ChatGPT-5 Shows Promise, But Falls Short in Pediatric Pneumothorax Detection

A new study reveals that while ChatGPT-5 demonstrates high specificity in identifying pneumothorax in pediatric chest X-rays, its limited sensitivity – particularly for small cases – prevents its use as a standalone diagnostic tool.

The rise of artificial intelligence in healthcare has sparked both excitement and caution. Recent research has focused on the potential of large language models (LLMs) like ChatGPT to assist in medical image analysis. However, a new study published this month reveals significant limitations in the current capabilities of ChatGPT-5 when it comes to detecting pneumothorax – a collapsed lung – in children. Researchers found the model exhibited consistently high specificity (over 96%) and accurate lateral localization (also over 96%), but a modest overall accuracy (77-79%) and, critically, a low sensitivity (57-61%).

This pattern, observed across various prompting strategies, suggests that ChatGPT-5 adopts a conservative diagnostic approach, tending to avoid false positives at the expense of missing actual cases. “The model’s performance was substantially worse for small pneumothoraces,” the study authors noted, “underscoring its current suboptimal capability for identifying subtle radiographic signs in pediatric patients.”

LLMs Lag Behind Specialized AI in Pneumothorax Detection

The study’s findings place ChatGPT-5’s performance in context with previous research on multimodal LLMs.
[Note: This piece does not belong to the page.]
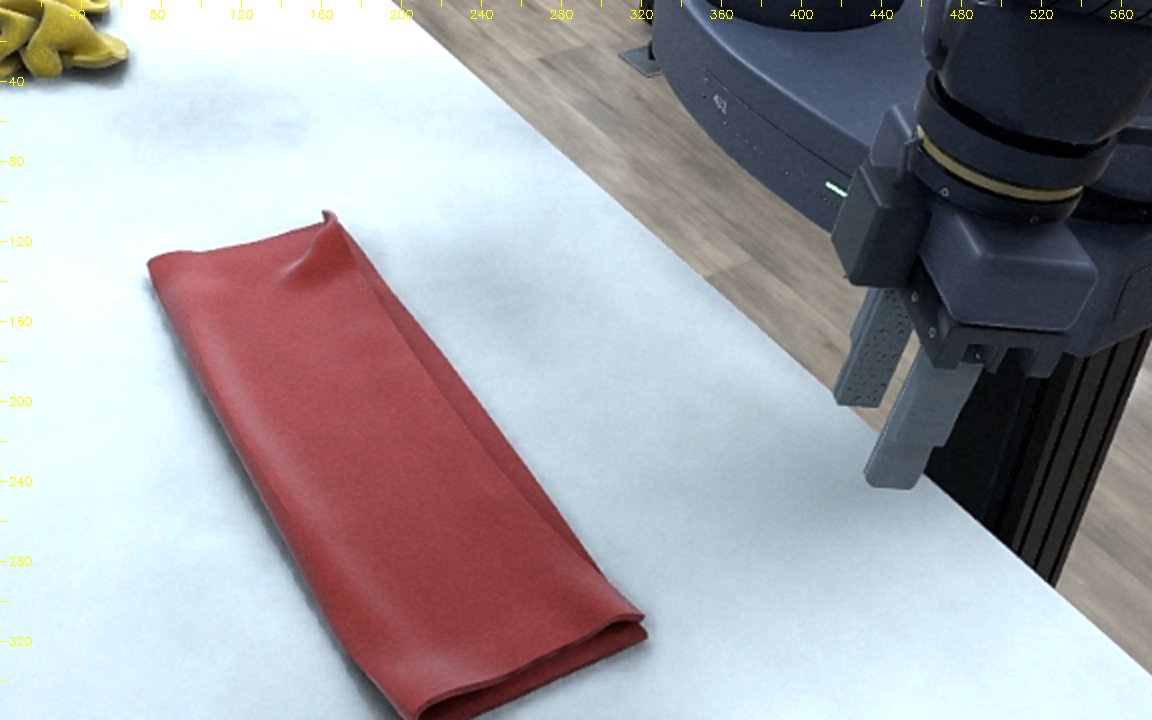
Earlier work with ChatGPT-4o, for example, showed an overall accuracy of 69% for chest and abdominal X-rays, but a significantly lower pneumothorax detection rate of just 41%. Other LLMs, such as Gemini 2.0 and Claude 3.5, also demonstrated varying performance, with accuracy declining sharply when assessing pediatric or small pneumothorax cases. One study found ChatGPT-4o achieved 82% accuracy for large pneumothoraces in adults, but only 20-42% accuracy in pediatric cases.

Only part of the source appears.